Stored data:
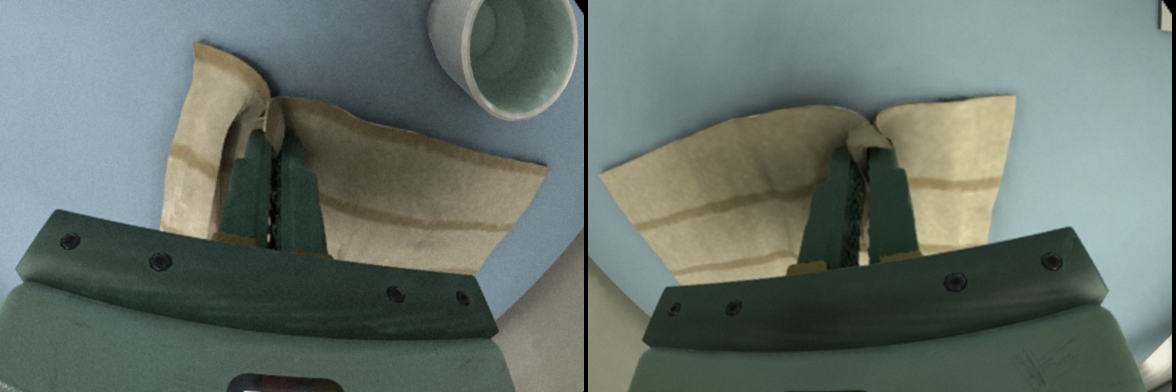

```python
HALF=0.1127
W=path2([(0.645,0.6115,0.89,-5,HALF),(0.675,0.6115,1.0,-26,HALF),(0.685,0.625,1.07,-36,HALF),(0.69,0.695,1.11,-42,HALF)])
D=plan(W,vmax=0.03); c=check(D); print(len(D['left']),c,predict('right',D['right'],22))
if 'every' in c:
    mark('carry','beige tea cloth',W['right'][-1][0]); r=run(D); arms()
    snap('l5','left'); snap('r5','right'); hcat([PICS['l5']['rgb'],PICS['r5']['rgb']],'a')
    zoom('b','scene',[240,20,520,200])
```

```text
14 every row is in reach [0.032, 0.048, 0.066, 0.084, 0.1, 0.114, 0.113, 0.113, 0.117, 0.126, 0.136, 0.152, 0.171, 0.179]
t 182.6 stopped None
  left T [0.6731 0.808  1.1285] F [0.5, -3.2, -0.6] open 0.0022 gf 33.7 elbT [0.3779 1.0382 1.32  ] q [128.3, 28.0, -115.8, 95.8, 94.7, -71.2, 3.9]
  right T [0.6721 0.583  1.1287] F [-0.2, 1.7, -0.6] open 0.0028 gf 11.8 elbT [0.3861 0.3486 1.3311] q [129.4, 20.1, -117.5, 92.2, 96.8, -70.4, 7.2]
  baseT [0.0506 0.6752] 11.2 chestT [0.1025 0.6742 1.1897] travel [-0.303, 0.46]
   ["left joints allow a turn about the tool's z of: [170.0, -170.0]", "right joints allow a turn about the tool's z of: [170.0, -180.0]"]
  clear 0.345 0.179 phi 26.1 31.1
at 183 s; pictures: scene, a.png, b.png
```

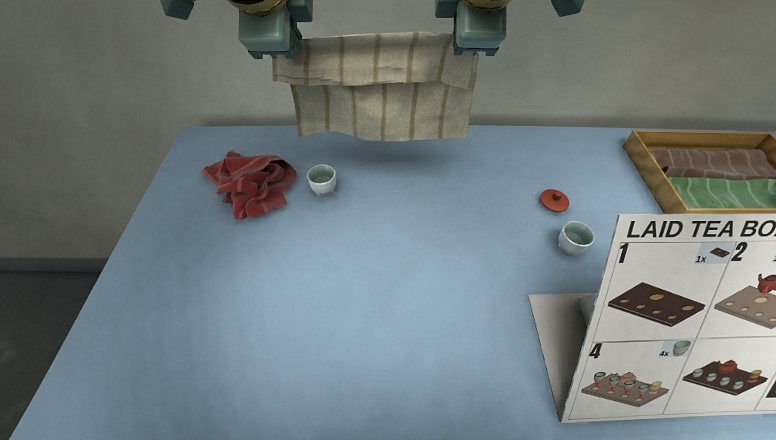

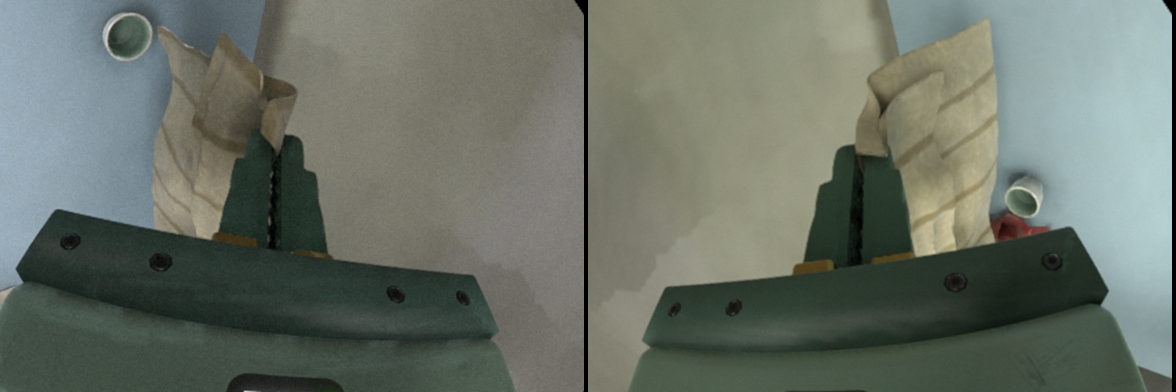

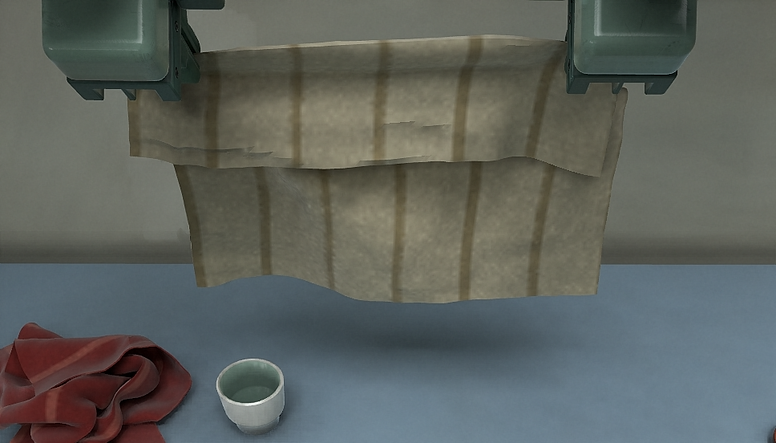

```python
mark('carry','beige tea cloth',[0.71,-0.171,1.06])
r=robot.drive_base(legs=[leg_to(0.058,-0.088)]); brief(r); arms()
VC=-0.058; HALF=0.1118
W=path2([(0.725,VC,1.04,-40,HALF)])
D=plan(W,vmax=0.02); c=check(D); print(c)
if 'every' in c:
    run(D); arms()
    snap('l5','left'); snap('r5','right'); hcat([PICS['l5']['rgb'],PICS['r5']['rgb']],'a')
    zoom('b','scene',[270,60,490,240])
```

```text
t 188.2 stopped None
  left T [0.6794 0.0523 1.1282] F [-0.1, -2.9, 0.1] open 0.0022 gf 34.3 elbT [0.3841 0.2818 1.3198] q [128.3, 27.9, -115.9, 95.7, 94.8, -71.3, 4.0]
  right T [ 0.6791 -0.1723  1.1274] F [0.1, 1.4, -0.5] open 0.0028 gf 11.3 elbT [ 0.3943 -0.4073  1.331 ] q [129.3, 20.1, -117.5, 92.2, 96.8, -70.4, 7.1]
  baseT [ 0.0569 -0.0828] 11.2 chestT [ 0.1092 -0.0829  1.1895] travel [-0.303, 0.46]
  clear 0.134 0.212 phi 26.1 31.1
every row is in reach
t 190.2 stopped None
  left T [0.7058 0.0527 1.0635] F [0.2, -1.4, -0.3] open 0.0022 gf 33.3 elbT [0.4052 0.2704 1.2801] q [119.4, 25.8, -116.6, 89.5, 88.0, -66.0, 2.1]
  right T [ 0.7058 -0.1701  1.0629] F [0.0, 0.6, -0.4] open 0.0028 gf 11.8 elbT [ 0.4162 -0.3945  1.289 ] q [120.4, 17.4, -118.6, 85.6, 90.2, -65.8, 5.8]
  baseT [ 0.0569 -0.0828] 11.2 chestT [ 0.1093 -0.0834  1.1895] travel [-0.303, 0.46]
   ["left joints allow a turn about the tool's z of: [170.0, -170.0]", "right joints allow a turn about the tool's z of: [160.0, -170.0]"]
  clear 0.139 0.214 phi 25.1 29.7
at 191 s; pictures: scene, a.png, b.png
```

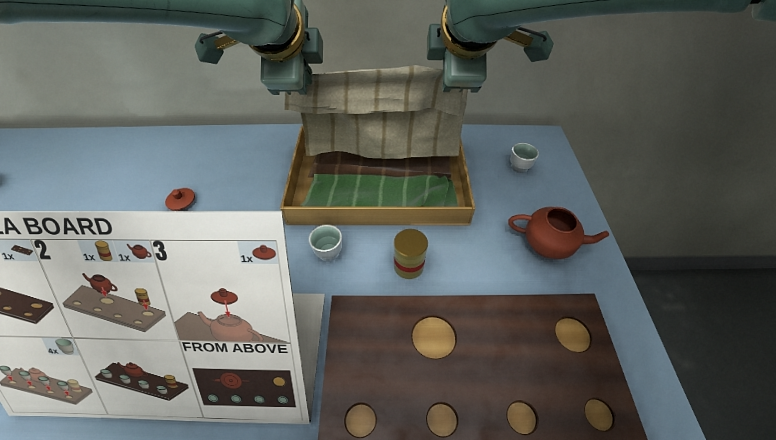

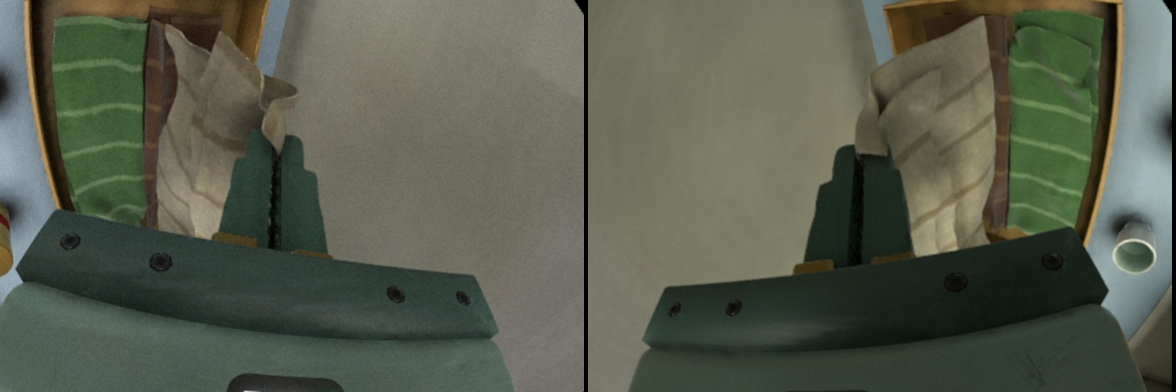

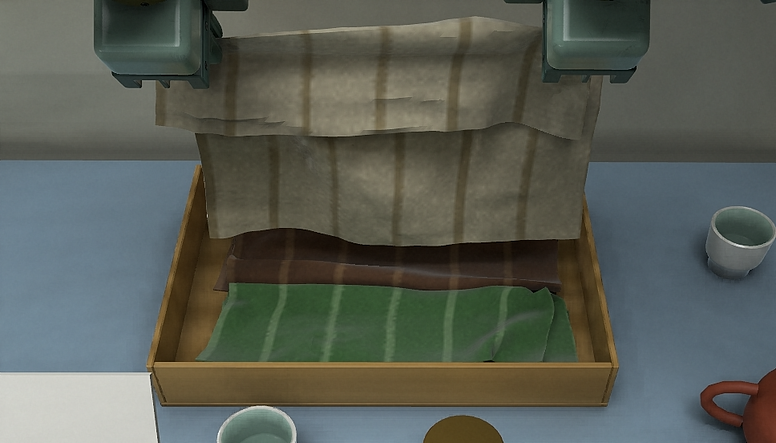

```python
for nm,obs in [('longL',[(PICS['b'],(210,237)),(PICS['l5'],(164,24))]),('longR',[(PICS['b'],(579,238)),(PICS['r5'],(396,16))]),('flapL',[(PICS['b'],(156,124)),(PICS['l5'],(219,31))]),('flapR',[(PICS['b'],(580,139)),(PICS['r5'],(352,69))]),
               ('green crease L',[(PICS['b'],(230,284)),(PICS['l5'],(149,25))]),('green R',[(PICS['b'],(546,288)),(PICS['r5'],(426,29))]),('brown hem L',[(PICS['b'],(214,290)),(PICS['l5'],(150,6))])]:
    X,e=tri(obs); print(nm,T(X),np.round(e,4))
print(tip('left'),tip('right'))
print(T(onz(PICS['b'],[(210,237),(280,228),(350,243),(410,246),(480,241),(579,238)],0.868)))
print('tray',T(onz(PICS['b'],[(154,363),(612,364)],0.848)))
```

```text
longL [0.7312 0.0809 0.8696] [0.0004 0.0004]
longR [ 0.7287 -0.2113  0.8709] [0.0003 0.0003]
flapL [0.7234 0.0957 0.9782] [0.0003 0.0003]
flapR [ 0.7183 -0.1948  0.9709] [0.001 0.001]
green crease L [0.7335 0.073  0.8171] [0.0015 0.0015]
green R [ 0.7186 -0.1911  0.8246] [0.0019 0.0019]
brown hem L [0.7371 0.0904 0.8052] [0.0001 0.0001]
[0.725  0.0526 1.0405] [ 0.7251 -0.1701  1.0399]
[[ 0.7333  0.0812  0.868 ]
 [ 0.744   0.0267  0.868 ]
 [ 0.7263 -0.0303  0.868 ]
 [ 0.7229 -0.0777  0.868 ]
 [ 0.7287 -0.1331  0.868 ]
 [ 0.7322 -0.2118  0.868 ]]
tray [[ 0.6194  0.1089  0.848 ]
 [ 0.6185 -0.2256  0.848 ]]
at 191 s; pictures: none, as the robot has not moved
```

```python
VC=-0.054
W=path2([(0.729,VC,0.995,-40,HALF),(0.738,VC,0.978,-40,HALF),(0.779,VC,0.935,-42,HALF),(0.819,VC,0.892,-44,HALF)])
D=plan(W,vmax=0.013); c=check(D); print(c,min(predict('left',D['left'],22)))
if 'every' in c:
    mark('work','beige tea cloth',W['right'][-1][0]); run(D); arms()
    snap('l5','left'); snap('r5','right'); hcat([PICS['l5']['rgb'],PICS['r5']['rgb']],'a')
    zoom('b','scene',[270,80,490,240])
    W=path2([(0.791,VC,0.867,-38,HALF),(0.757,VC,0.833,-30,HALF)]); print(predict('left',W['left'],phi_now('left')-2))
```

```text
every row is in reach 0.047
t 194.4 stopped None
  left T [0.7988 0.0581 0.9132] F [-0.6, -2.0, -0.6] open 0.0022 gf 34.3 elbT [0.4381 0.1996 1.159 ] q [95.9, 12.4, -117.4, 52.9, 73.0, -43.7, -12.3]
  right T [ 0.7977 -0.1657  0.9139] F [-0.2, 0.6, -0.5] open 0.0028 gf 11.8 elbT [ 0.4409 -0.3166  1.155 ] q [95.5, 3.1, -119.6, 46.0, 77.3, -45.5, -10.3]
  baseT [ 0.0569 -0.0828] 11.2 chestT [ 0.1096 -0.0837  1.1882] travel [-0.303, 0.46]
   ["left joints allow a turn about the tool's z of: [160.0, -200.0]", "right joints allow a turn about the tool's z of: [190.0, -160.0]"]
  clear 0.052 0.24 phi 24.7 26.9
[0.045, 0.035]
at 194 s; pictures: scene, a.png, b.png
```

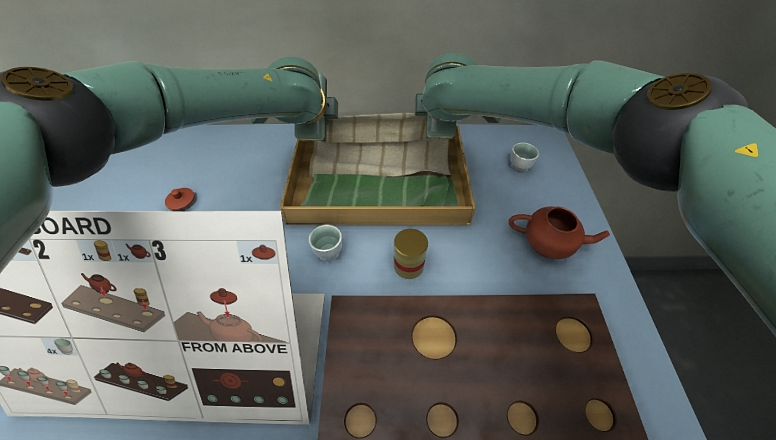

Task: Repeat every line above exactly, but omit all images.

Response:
```python
HALF=0.1127
W=path2([(0.645,0.6115,0.89,-5,HALF),(0.675,0.6115,1.0,-26,HALF),(0.685,0.625,1.07,-36,HALF),(0.69,0.695,1.11,-42,HALF)])
D=plan(W,vmax=0.03); c=check(D); print(len(D['left']),c,predict('right',D['right'],22))
if 'every' in c:
    mark('carry','beige tea cloth',W['right'][-1][0]); r=run(D); arms()
    snap('l5','left'); snap('r5','right'); hcat([PICS['l5']['rgb'],PICS['r5']['rgb']],'a')
    zoom('b','scene',[240,20,520,200])
```

```text
14 every row is in reach [0.032, 0.048, 0.066, 0.084, 0.1, 0.114, 0.113, 0.113, 0.117, 0.126, 0.136, 0.152, 0.171, 0.179]
t 182.6 stopped None
  left T [0.6731 0.808  1.1285] F [0.5, -3.2, -0.6] open 0.0022 gf 33.7 elbT [0.3779 1.0382 1.32  ] q [128.3, 28.0, -115.8, 95.8, 94.7, -71.2, 3.9]
  right T [0.6721 0.583  1.1287] F [-0.2, 1.7, -0.6] open 0.0028 gf 11.8 elbT [0.3861 0.3486 1.3311] q [129.4, 20.1, -117.5, 92.2, 96.8, -70.4, 7.2]
  baseT [0.0506 0.6752] 11.2 chestT [0.1025 0.6742 1.1897] travel [-0.303, 0.46]
   ["left joints allow a turn about the tool's z of: [170.0, -170.0]", "right joints allow a turn about the tool's z of: [170.0, -180.0]"]
  clear 0.345 0.179 phi 26.1 31.1
at 183 s; pictures: scene, a.png, b.png
```




```python
mark('carry','beige tea cloth',[0.71,-0.171,1.06])
r=robot.drive_base(legs=[leg_to(0.058,-0.088)]); brief(r); arms()
VC=-0.058; HALF=0.1118
W=path2([(0.725,VC,1.04,-40,HALF)])
D=plan(W,vmax=0.02); c=check(D); print(c)
if 'every' in c:
    run(D); arms()
    snap('l5','left'); snap('r5','right'); hcat([PICS['l5']['rgb'],PICS['r5']['rgb']],'a')
    zoom('b','scene',[270,60,490,240])
```

```text
t 188.2 stopped None
  left T [0.6794 0.0523 1.1282] F [-0.1, -2.9, 0.1] open 0.0022 gf 34.3 elbT [0.3841 0.2818 1.3198] q [128.3, 27.9, -115.9, 95.7, 94.8, -71.3, 4.0]
  right T [ 0.6791 -0.1723  1.1274] F [0.1, 1.4, -0.5] open 0.0028 gf 11.3 elbT [ 0.3943 -0.4073  1.331 ] q [129.3, 20.1, -117.5, 92.2, 96.8, -70.4, 7.1]
  baseT [ 0.0569 -0.0828] 11.2 chestT [ 0.1092 -0.0829  1.1895] travel [-0.303, 0.46]
  clear 0.134 0.212 phi 26.1 31.1
every row is in reach
t 190.2 stopped None
  left T [0.7058 0.0527 1.0635] F [0.2, -1.4, -0.3] open 0.0022 gf 33.3 elbT [0.4052 0.2704 1.2801] q [119.4, 25.8, -116.6, 89.5, 88.0, -66.0, 2.1]
  right T [ 0.7058 -0.1701  1.0629] F [0.0, 0.6, -0.4] open 0.0028 gf 11.8 elbT [ 0.4162 -0.3945  1.289 ] q [120.4, 17.4, -118.6, 85.6, 90.2, -65.8, 5.8]
  baseT [ 0.0569 -0.0828] 11.2 chestT [ 0.1093 -0.0834  1.1895] travel [-0.303, 0.46]
   ["left joints allow a turn about the tool's z of: [170.0, -170.0]", "right joints allow a turn about the tool's z of: [160.0, -170.0]"]
  clear 0.139 0.214 phi 25.1 29.7
at 191 s; pictures: scene, a.png, b.png
```




```python
for nm,obs in [('longL',[(PICS['b'],(210,237)),(PICS['l5'],(164,24))]),('longR',[(PICS['b'],(579,238)),(PICS['r5'],(396,16))]),('flapL',[(PICS['b'],(156,124)),(PICS['l5'],(219,31))]),('flapR',[(PICS['b'],(580,139)),(PICS['r5'],(352,69))]),
               ('green crease L',[(PICS['b'],(230,284)),(PICS['l5'],(149,25))]),('green R',[(PICS['b'],(546,288)),(PICS['r5'],(426,29))]),('brown hem L',[(PICS['b'],(214,290)),(PICS['l5'],(150,6))])]:
    X,e=tri(obs); print(nm,T(X),np.round(e,4))
print(tip('left'),tip('right'))
print(T(onz(PICS['b'],[(210,237),(280,228),(350,243),(410,246),(480,241),(579,238)],0.868)))
print('tray',T(onz(PICS['b'],[(154,363),(612,364)],0.848)))
```

```text
longL [0.7312 0.0809 0.8696] [0.0004 0.0004]
longR [ 0.7287 -0.2113  0.8709] [0.0003 0.0003]
flapL [0.7234 0.0957 0.9782] [0.0003 0.0003]
flapR [ 0.7183 -0.1948  0.9709] [0.001 0.001]
green crease L [0.7335 0.073  0.8171] [0.0015 0.0015]
green R [ 0.7186 -0.1911  0.8246] [0.0019 0.0019]
brown hem L [0.7371 0.0904 0.8052] [0.0001 0.0001]
[0.725  0.0526 1.0405] [ 0.7251 -0.1701  1.0399]
[[ 0.7333  0.0812  0.868 ]
 [ 0.744   0.0267  0.868 ]
 [ 0.7263 -0.0303  0.868 ]
 [ 0.7229 -0.0777  0.868 ]
 [ 0.7287 -0.1331  0.868 ]
 [ 0.7322 -0.2118  0.868 ]]
tray [[ 0.6194  0.1089  0.848 ]
 [ 0.6185 -0.2256  0.848 ]]
at 191 s; pictures: none, as the robot has not moved
```

```python
VC=-0.054
W=path2([(0.729,VC,0.995,-40,HALF),(0.738,VC,0.978,-40,HALF),(0.779,VC,0.935,-42,HALF),(0.819,VC,0.892,-44,HALF)])
D=plan(W,vmax=0.013); c=check(D); print(c,min(predict('left',D['left'],22)))
if 'every' in c:
    mark('work','beige tea cloth',W['right'][-1][0]); run(D); arms()
    snap('l5','left'); snap('r5','right'); hcat([PICS['l5']['rgb'],PICS['r5']['rgb']],'a')
    zoom('b','scene',[270,80,490,240])
    W=path2([(0.791,VC,0.867,-38,HALF),(0.757,VC,0.833,-30,HALF)]); print(predict('left',W['left'],phi_now('left')-2))
```

```text
every row is in reach 0.047
t 194.4 stopped None
  left T [0.7988 0.0581 0.9132] F [-0.6, -2.0, -0.6] open 0.0022 gf 34.3 elbT [0.4381 0.1996 1.159 ] q [95.9, 12.4, -117.4, 52.9, 73.0, -43.7, -12.3]
  right T [ 0.7977 -0.1657  0.9139] F [-0.2, 0.6, -0.5] open 0.0028 gf 11.8 elbT [ 0.4409 -0.3166  1.155 ] q [95.5, 3.1, -119.6, 46.0, 77.3, -45.5, -10.3]
  baseT [ 0.0569 -0.0828] 11.2 chestT [ 0.1096 -0.0837  1.1882] travel [-0.303, 0.46]
   ["left joints allow a turn about the tool's z of: [160.0, -200.0]", "right joints allow a turn about the tool's z of: [190.0, -160.0]"]
  clear 0.052 0.24 phi 24.7 26.9
[0.045, 0.035]
at 194 s; pictures: scene, a.png, b.png
```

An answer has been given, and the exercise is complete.